Emerald Publishing Limited

Copyright © 2019, Martina Gaisch, Silke Preymann and Regina Aichinger


Published by Emerald Publishing Limited. This article is published under the Creative Commons Attribution (CC BY 4.0) licence. Anyone may reproduce, distribute, translate and create derivative works of this article (for both commercial & non-commercial purposes), subject to full attribution to the original publication and authors. The full terms of this licence may be seen at http://creativecommons.org/licences/by/4.0/legalcode


In European higher education institutions (HEIs), diversity aspects have recently gained momentum due to the rising demand for the creation of inclusive teaching, learning and service environments (Vedder, 2006). This is all the more relevant in view of increasingly heterogeneous student populations that are demographically different from traditional students in terms of age, modes of study, admission pathways and social integration.

For these purposes, this paper sets out to discuss a multidimensional and intersectional approach toward diversity management that is particularly suited for the higher education sector. Despite the existence of some widely embraced models of diversity (Loden and Rosener, 1991; Loden, 1996; Gardenswartz and Rowe, 2003), such a perspective seems useful for the following reasons: first, the much cited diversity wheel is a model used to map social characteristics of personal identity. In doing so, it puts personality at the core as the innately unique aspect that permeates and unities all other layers. In contrast to this view, the frame that is presented here does not depict personality as a black box in the center, but rather seeks to integrate it as a cognitive dimension encompassing different learning strategies, problem-solving approaches and prediction and perception models.

Second, existing models look at workforce diversity without taking account of any university-specific demands and opportunities. Third, no particular attention is being paid to the requirements of the student population and how to manage an increasingly diverse student body. Hence, this model attempts to combine workforce and student diversity in one framework.

While the diversity wheel seeks to illustrate the myriad combinations of characteristics that make up diversity, the current model can be used as a visual organizer for HEIs to capture the interplay of five crucial diversity segments at the tertiary level, namely demographic, cognitive, disciplinary, functional and institutional diversity.

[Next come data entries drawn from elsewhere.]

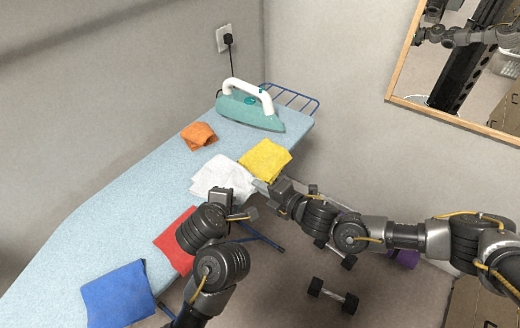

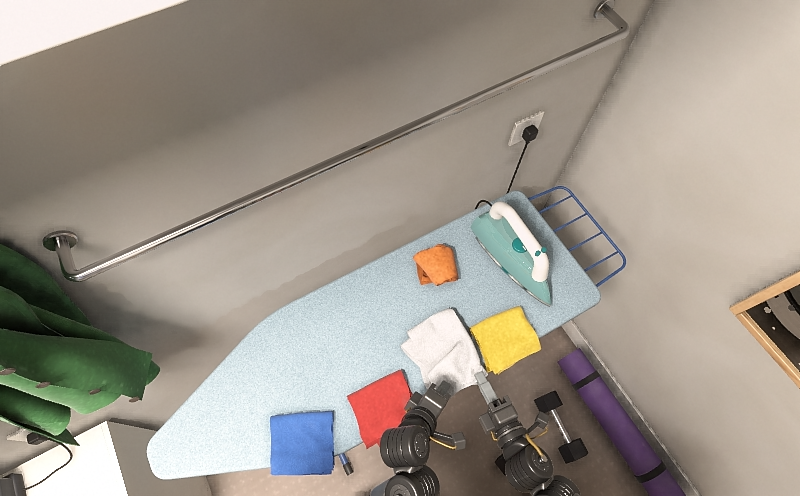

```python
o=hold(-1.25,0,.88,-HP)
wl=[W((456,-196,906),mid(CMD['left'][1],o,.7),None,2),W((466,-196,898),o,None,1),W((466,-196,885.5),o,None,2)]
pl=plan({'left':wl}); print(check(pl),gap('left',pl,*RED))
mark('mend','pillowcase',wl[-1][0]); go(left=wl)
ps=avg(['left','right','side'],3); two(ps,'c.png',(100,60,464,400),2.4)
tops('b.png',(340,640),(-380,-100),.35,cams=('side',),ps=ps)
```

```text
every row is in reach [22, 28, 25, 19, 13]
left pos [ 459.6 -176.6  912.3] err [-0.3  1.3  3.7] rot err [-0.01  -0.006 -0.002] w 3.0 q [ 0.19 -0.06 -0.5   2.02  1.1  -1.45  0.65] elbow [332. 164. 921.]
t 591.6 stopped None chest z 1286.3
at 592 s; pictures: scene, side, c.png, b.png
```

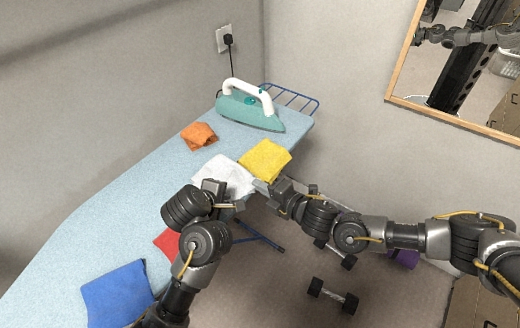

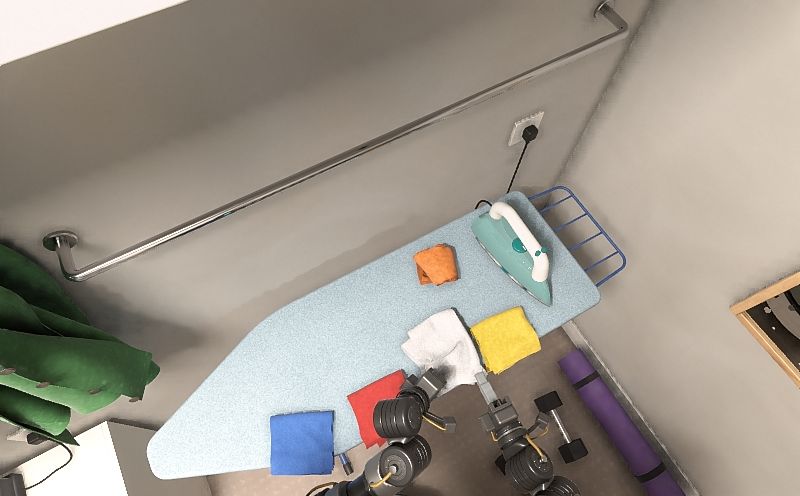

In an attempt to provide a comprehensive framework to address diversity in its full entirety, a governance frame – which the authors would like to call higher education awareness for diversity (HEAD) wheel – is introduced. It looks at the concept of diversity from a demographic, cognitive, disciplinary, functional and institutional angle and seeks to capture a broad spectrum of variables that impact the effect of diversity management at the tertiary level. It is further aimed to synthesize existing diversity paradigms (resistance, discrimination, access, learning and responsibility) and provide an overview of the underlying rationales for diversity management. Thereby, an additional paradigm, namely “pluralism and eclecticism,” is identified and discussed in detail. It is also argued that HEIs draw on differing rationales – e.g. education ethics, social dimension or third mission – in their attempt to implement diversity strategies. While organizations tend to put forward business case arguments and corporate social responsibility (CSR) reasons when driving diversity initiatives, HEIs are more likely to engage in social mobility discourse. This is due to historically and socially grown values which include notions of morality (Langholz, 2014) and foreground equity and humanistic perspectives.

The HEAD wheel – a holistic approach toward diversity management at the tertiary level

The HEAD wheel (Gaisch and Aichinger, 2016a, b), short for higher education awareness for diversity provides a comprehensive overview of five diversity segments that play an integral role at the tertiary level (Figure 1). It is understood as an all-inclusive lens that takes account of the reality that people “have both multiple differences and similarities” (Kirton and Greene, 2005, p. 132) that intersect and consequently reshape the meaning of diversity. This frame seeks to reinforce the perspective that persons studying and working at an institution of higher learning draw on a variety of demographic, cognitive, disciplinary, functional and institutional backgrounds that flow into one another, mostly with no defined borders.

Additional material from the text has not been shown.